Présente-toi ?
Je m’appelle José-Louis Baldomero Ortas, mais Baldo c’est plus simple, moitié Corse moitié Majorquin, Parisien d’adoption, je joue dans des groupes de rock. Je suis aussi dessinateur bricoleur…
Raconte-nous un peu ton parcours musical ?
J’ai découvert la musique rock quand j’étais môme ! Mes parents écoutaient plutôt de la chanson réaliste comme Damia, Juliette Gréco, Germaine Montero…. Il faut dire qu’ils étaient plutôt originaux dans leurs goûts : mon père était artiste et ma mère psychiatre, quand elle était étudiante en psychiatrie, elle a rencontré quelques beatniks et hippies autour de Pierre Sias, de la librairie Actualités. En France au début des années 60, l’underground était principalement orienté vers le jazz : Coltrane (qui était le grand truc…), le Modern Jazz Quartet …Le rock et la pop était principalement dans les boums pour les ados.

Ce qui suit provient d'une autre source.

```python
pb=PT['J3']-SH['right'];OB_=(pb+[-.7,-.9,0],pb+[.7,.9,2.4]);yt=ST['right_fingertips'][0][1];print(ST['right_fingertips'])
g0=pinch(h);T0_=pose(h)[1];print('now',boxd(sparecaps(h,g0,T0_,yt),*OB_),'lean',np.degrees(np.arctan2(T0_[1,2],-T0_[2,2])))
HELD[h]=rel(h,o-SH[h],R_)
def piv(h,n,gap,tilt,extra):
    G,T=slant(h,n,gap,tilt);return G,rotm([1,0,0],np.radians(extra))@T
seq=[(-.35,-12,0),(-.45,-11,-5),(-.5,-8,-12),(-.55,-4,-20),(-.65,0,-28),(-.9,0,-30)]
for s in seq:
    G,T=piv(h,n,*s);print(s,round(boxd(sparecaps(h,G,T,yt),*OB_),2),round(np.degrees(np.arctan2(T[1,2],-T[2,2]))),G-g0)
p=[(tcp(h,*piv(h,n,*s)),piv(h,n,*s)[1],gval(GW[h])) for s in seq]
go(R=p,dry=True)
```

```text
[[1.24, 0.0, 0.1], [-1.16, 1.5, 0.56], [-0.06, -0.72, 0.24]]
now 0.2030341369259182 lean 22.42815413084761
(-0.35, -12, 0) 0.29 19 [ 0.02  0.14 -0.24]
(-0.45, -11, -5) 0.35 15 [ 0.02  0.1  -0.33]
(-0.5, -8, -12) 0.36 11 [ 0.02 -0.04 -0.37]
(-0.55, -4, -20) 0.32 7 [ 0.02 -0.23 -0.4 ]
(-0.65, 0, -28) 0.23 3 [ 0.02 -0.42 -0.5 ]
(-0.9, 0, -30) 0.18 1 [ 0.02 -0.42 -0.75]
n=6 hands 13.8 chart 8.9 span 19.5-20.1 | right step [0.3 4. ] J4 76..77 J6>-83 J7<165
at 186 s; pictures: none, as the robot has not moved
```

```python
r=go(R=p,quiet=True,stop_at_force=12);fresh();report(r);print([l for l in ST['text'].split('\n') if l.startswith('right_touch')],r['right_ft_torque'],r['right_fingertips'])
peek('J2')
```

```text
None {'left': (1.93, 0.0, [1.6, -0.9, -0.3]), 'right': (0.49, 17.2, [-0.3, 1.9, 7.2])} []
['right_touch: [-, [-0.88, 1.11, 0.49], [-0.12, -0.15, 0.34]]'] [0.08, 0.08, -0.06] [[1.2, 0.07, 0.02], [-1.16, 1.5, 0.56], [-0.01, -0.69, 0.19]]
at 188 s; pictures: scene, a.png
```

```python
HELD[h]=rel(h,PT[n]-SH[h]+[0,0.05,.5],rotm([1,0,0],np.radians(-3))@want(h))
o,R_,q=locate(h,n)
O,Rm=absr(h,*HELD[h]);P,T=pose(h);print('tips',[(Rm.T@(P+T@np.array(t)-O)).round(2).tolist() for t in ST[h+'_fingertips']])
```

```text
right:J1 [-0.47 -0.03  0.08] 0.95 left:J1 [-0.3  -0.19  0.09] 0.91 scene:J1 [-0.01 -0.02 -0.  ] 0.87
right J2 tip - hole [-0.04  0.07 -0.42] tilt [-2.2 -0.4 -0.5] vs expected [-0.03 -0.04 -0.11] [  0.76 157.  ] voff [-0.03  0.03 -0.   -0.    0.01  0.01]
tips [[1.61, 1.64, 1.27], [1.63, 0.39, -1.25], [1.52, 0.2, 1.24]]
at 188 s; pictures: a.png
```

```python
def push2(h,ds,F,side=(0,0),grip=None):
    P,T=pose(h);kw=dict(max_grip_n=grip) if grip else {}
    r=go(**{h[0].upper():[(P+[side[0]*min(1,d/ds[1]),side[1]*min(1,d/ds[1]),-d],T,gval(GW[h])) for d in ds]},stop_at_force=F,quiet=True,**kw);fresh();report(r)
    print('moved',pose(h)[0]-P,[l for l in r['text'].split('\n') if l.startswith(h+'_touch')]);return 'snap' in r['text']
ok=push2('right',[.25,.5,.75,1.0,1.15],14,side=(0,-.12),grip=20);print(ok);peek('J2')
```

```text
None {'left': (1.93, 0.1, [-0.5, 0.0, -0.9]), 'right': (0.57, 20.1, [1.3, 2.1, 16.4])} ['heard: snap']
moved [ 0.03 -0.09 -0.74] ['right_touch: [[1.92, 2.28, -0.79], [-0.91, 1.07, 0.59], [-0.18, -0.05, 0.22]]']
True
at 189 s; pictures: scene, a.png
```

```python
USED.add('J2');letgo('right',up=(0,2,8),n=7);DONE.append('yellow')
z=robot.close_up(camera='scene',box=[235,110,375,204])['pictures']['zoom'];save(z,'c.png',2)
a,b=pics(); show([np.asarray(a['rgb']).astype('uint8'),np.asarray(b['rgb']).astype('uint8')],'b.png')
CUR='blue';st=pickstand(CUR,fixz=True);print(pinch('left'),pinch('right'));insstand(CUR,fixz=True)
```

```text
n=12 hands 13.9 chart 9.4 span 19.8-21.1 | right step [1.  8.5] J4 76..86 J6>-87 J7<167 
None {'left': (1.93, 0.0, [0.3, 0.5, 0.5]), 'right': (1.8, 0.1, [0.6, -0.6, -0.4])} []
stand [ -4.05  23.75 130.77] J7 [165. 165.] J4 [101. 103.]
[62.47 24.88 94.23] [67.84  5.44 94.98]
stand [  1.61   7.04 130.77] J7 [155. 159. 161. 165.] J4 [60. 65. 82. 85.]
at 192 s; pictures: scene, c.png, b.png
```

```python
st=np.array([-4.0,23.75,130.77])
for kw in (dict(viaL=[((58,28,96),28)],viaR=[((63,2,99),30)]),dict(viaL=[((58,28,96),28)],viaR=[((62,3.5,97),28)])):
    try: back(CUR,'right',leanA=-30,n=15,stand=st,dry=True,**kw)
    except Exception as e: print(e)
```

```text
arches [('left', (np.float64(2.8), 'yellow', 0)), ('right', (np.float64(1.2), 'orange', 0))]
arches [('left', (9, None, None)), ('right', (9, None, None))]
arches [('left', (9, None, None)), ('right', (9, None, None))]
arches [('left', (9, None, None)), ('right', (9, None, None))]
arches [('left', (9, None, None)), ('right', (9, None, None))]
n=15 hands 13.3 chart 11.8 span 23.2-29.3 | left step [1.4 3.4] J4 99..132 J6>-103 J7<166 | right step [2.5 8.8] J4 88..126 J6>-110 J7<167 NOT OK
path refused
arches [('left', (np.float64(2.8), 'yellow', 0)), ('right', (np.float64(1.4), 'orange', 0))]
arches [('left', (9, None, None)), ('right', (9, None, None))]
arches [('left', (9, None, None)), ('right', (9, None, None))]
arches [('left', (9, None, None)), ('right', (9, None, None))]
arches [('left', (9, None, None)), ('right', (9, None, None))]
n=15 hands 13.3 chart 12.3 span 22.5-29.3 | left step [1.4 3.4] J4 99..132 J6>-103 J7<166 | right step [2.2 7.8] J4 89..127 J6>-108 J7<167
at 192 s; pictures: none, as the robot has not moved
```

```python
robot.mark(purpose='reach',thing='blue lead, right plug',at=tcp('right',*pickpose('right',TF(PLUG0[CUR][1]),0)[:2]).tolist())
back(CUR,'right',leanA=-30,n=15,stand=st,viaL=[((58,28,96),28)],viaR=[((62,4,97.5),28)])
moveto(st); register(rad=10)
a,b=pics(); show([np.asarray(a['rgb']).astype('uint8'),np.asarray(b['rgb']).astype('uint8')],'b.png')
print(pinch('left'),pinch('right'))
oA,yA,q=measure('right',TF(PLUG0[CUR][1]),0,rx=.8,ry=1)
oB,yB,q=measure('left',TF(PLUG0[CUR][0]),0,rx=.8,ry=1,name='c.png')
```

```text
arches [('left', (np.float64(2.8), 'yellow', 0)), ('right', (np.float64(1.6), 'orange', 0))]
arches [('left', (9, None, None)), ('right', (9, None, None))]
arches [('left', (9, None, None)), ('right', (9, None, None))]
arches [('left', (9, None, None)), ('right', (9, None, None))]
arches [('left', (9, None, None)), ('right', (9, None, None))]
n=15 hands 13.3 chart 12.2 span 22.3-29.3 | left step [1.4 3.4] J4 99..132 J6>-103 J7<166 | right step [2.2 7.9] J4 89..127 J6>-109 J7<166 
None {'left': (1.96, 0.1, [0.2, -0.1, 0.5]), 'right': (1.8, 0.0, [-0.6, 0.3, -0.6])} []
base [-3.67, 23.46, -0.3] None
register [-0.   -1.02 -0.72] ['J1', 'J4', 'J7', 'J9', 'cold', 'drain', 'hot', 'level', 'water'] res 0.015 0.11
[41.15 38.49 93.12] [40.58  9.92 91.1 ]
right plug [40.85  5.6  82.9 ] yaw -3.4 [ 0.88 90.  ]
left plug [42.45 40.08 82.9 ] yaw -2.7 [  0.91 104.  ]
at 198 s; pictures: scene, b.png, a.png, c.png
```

Avec mes sœurs, on avait un Teppaz et on passait des disques dans les boums que nous organisions.
Vous passiez quoi ?
Oh des trucs de l’époque, des disques que l’on pouvait trouver pas trop loin de l’hôpital psychiatrique où nous étions logés. Pas des disques rares ou underground, non, des 45 tours que l’on trouvait à cette époque au magasin de disque du coin : les Who, les Yardbirds, mais aussi les Beatles, les Rolling Stones, Otis Redding ou Henri Salvador (quand il faisait encore du jerk) et autres des trucs YéYé… (C’est bien plus tard, vers 1974, que j’ai connu le rock underground, notamment grâce à Pierre Sias)
Super !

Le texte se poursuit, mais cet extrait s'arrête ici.